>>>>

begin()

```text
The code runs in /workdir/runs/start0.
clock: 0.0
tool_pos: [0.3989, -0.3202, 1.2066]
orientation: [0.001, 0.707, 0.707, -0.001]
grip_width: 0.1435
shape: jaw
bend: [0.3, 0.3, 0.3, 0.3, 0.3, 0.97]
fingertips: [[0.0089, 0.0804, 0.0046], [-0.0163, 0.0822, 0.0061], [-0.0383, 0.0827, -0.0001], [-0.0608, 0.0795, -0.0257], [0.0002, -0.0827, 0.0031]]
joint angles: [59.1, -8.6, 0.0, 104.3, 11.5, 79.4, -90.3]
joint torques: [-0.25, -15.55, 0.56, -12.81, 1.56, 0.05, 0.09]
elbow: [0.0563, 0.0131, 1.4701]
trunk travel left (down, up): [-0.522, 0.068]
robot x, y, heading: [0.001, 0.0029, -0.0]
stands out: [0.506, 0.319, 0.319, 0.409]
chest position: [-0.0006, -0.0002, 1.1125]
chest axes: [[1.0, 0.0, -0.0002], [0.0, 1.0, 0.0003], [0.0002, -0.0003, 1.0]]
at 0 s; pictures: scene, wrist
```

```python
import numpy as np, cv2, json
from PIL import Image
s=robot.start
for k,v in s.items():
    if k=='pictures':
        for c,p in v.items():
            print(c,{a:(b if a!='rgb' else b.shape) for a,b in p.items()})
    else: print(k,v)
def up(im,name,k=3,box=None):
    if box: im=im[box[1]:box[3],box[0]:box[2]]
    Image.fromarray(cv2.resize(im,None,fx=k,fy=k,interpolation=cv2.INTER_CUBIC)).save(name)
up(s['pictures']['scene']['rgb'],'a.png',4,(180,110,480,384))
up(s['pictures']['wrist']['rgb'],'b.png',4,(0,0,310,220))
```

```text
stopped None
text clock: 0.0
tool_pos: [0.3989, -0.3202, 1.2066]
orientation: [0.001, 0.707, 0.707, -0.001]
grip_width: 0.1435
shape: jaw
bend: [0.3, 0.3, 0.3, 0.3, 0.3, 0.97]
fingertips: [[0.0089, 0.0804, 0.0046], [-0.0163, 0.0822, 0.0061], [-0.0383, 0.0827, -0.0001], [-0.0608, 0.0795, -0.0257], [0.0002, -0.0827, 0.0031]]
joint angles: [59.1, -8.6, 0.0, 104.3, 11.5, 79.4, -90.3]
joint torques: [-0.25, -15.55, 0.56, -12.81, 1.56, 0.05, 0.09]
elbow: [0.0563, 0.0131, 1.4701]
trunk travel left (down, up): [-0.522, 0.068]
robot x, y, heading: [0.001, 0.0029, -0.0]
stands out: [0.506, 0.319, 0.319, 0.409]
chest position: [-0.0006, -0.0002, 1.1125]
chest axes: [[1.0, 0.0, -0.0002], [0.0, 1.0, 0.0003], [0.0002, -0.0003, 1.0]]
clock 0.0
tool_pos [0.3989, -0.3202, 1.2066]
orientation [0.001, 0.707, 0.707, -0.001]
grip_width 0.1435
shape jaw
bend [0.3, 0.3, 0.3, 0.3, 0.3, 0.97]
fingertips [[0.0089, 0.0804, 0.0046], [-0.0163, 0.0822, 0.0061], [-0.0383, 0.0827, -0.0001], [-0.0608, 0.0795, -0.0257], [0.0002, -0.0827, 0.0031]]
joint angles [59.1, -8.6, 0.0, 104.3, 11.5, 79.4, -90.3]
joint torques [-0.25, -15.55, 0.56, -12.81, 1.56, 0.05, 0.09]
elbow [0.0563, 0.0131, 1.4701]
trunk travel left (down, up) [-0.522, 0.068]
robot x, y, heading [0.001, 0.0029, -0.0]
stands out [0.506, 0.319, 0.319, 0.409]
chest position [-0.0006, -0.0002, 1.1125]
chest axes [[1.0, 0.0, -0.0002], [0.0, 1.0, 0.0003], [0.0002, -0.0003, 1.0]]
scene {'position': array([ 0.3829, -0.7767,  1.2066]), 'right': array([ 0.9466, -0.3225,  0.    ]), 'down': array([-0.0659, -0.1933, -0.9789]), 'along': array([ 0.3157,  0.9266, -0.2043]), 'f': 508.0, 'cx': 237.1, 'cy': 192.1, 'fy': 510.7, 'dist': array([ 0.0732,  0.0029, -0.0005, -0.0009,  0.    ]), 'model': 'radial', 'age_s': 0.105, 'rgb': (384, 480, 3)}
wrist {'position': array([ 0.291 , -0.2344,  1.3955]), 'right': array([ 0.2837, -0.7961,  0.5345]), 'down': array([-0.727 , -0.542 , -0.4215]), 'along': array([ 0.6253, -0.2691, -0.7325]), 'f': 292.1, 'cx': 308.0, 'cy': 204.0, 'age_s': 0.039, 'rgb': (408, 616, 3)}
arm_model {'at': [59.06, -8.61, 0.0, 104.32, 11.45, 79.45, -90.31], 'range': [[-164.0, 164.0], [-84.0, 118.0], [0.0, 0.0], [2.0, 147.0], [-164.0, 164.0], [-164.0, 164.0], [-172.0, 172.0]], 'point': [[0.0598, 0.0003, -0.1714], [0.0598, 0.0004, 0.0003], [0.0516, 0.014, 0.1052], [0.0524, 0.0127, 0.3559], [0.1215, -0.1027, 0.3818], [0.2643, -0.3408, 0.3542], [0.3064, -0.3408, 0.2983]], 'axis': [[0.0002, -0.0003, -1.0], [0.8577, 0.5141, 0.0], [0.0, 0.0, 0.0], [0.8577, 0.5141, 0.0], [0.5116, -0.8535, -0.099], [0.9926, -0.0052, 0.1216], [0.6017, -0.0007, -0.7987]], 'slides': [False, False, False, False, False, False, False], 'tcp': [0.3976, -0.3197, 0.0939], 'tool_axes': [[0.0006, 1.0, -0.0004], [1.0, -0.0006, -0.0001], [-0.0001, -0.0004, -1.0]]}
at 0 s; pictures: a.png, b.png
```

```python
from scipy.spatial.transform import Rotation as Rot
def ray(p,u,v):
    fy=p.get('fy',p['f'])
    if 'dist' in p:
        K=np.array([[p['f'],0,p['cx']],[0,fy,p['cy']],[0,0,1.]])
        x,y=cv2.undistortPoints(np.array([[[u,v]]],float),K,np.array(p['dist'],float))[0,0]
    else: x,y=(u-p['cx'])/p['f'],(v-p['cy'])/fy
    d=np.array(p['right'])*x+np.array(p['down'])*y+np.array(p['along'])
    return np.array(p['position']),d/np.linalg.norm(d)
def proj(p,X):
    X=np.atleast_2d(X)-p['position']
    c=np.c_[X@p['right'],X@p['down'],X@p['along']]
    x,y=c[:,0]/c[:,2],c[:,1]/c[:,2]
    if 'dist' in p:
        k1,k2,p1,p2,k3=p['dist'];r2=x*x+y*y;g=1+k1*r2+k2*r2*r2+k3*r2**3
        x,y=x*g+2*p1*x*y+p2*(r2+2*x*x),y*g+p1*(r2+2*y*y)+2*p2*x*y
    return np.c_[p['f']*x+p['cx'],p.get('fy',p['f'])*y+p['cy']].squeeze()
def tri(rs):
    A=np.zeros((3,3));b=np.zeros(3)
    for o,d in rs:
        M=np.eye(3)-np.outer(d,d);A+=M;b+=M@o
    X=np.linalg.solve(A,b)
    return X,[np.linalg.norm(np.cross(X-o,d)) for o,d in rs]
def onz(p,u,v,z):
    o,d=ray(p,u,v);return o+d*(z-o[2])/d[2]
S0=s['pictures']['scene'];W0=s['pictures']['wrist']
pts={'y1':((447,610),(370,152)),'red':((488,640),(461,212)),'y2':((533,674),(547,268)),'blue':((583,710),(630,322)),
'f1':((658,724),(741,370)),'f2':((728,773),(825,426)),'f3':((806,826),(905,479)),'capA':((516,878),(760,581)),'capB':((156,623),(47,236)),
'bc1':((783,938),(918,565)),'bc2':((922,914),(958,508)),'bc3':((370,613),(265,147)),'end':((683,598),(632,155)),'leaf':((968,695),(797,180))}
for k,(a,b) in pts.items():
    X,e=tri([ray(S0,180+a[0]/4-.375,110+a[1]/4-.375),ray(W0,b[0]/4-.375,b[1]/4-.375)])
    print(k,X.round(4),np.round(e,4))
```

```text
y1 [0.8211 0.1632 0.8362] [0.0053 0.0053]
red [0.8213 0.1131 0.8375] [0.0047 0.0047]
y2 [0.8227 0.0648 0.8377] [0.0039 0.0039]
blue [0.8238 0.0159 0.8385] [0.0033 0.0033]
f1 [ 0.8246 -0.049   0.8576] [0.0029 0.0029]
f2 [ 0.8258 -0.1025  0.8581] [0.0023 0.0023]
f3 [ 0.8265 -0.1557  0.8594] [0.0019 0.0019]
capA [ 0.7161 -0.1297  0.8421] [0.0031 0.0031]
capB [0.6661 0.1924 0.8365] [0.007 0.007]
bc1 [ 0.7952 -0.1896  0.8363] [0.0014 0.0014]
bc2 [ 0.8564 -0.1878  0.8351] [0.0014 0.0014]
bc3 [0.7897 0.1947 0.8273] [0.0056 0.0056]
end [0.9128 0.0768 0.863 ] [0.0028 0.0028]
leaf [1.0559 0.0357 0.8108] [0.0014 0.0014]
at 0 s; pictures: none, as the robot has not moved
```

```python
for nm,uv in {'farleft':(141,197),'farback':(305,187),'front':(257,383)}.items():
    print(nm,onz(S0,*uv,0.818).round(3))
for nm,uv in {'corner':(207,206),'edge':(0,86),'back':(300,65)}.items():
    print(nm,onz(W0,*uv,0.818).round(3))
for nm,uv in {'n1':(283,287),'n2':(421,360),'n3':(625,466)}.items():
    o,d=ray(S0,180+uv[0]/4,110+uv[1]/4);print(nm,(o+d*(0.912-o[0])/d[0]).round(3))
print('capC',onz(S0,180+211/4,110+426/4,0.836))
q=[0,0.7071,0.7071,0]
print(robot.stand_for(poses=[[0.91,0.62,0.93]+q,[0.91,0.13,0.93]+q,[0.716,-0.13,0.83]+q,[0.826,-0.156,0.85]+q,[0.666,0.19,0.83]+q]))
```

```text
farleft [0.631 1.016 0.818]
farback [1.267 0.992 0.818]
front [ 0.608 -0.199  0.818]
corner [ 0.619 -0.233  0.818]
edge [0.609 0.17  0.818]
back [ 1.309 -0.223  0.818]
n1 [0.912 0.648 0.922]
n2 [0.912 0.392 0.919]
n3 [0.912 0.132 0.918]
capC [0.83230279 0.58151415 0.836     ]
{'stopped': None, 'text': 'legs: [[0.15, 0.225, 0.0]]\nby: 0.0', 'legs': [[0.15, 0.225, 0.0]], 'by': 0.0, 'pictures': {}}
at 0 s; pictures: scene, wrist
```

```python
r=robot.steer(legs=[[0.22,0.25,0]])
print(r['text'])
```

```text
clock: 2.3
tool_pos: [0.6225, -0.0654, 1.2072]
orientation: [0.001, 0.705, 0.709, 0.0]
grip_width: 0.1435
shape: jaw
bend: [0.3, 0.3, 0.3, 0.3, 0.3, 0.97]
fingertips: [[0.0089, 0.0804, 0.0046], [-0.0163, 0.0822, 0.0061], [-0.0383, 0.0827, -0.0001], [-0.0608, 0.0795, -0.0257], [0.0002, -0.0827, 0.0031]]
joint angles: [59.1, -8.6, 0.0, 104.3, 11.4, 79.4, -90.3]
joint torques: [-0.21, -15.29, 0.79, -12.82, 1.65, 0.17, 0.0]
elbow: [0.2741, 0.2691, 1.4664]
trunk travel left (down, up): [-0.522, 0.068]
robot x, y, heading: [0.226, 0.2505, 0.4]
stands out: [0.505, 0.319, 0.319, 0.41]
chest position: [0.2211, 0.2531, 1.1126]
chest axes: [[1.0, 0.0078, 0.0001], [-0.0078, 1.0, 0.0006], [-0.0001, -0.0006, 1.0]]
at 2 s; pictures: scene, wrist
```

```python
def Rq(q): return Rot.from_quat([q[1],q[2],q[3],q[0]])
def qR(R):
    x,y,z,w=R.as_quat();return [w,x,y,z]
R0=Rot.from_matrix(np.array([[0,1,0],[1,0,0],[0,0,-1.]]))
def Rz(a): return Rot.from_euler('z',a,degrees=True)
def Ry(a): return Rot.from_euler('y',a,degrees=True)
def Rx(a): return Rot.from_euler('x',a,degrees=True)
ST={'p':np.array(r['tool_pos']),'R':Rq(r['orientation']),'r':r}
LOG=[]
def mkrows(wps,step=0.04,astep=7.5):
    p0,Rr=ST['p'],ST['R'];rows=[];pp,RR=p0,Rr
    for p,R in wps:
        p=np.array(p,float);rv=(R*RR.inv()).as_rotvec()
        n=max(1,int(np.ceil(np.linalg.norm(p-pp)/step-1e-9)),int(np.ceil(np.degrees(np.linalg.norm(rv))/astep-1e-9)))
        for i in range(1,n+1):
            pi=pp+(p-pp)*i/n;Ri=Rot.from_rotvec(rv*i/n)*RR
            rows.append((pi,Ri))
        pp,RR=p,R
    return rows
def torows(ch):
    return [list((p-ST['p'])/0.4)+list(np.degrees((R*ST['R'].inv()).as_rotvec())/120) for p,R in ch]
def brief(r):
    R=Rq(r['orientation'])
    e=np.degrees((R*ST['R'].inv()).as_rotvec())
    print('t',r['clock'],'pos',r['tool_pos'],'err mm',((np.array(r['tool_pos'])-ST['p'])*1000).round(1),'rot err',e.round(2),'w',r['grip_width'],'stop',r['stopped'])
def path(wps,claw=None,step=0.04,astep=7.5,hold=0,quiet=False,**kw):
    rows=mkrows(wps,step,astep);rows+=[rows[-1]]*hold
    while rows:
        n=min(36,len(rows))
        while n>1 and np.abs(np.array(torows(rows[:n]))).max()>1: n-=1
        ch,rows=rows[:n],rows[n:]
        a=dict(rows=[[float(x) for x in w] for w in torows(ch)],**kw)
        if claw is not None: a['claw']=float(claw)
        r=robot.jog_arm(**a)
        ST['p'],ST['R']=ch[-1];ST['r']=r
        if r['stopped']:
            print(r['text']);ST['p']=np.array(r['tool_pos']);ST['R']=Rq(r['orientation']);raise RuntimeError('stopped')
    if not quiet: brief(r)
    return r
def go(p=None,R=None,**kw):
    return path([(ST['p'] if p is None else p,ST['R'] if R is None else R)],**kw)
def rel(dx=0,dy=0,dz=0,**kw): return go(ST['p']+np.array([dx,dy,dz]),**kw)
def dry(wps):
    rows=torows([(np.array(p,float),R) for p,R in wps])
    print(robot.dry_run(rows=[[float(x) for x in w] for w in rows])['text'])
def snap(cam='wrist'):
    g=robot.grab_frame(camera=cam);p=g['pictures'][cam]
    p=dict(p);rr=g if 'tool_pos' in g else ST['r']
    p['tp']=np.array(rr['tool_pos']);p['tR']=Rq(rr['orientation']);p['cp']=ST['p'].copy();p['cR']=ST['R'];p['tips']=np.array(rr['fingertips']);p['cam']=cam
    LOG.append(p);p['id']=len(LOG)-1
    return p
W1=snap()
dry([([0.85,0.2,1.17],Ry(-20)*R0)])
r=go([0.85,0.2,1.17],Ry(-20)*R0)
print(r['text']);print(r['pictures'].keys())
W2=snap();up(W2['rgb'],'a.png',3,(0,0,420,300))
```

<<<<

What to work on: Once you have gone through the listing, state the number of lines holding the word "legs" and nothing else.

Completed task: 2